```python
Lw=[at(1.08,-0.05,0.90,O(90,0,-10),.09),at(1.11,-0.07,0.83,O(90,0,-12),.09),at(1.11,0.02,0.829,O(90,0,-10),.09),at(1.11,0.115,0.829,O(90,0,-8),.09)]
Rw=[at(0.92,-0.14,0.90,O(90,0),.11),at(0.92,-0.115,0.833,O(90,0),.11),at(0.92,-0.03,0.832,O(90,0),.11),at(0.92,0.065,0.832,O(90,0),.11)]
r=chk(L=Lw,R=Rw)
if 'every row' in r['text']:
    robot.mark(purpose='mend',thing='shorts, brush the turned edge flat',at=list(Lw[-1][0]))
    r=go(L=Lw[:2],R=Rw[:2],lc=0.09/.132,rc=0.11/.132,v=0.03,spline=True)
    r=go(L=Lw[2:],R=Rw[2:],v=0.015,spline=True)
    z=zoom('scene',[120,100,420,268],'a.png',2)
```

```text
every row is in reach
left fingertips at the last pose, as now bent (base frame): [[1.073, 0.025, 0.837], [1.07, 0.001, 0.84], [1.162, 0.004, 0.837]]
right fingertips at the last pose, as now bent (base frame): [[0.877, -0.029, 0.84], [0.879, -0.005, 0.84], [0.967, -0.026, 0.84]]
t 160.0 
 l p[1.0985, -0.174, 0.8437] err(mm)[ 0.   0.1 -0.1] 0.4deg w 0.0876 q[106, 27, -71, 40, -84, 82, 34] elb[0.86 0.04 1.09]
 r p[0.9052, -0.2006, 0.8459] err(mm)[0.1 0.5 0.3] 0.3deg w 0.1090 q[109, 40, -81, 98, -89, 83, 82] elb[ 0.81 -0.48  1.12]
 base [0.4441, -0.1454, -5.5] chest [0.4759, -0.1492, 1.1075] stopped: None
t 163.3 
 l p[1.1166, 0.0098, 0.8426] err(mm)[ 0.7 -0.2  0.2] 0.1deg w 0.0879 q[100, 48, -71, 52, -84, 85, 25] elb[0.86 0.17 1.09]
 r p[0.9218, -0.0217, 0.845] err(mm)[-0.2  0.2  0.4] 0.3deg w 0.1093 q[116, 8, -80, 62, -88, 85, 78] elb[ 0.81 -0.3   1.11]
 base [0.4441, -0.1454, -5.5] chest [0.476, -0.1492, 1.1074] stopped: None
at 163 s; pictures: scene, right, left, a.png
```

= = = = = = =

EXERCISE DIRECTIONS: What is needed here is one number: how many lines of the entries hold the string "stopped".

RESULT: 2